Nous avons appris que le coronavirus était transmis de multiples façons.

Le postillon, composé de gouttelettes renfermant le Covid-19 chez les personnes infectées, est un des vecteurs de transmission.
Selon certaines études*, les langues qui faciliteraient la transmission du virus seraient celles avec lesquelles on postillonne le plus .
Evidemment, quand on parle, on postillonne.
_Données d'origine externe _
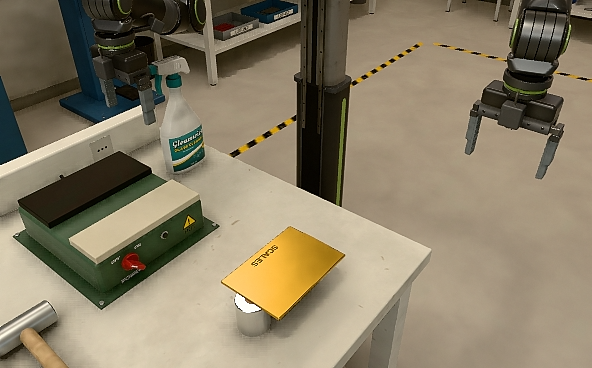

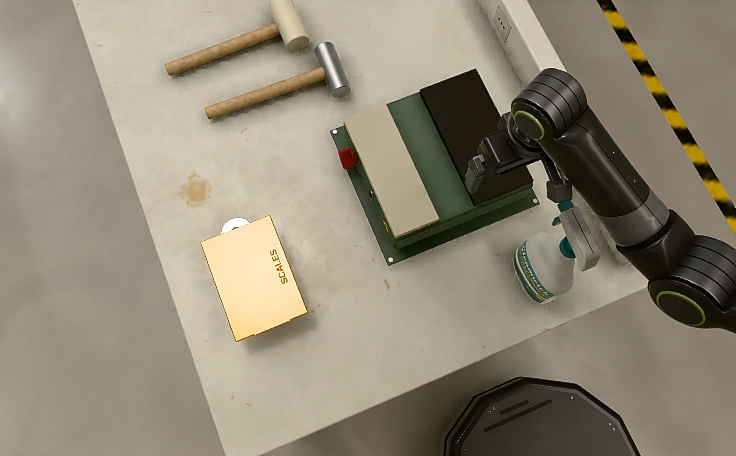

Cela pourrait donc parfois s'avérer dangereux.
Dans notre langue française, en effet, certains mots seraient plus dangereux que d'autres.
Ce sont ceux qui contiennent des consonnes occlusives, qui se prononcent en obstruant totalement l'air, puis en le relâchant soudainement. On parle de ces sons : /p/, /b/, /k/, /d/, et /g/.

Pour éviter de transmettre le virus, il conviendrait donc d'éviter d'utiliser les mots contenant ces sons.

Alors m'est venu l'idée de commencer un ouvrage qui listerait les phrases que l'on pourrait prononcer sans danger et celles qu'il conviendrait d'éviter.

Ainsi, on pourrait sans grand danger dire :
"joyeux anniversaire"

Mais on éviterait de dire :
"Liberté, égalité, Fraternité", à cause des occlusives (en rouge).

Cela dit,  même si les études en question concluent qu'avec des consonnes occlusives, le taux de reproduction du virus (R0) est supérieur aux autres, la différence s'est pas assez significative pour valider vraiment l'hypothèse.

On ose espérer que le ministre de la santé ne nous interdise pas lors d'une prochaine conférence de presse l'utilisation des consonnes occlusives et que le ministre de l'éducation nationale ne pousse pas pour le élèves de Cours préparatoire qui apprenne à lire l'étude des sons /p/, /b/, /k/, /d/, et /g/ à la fin de la pandémie.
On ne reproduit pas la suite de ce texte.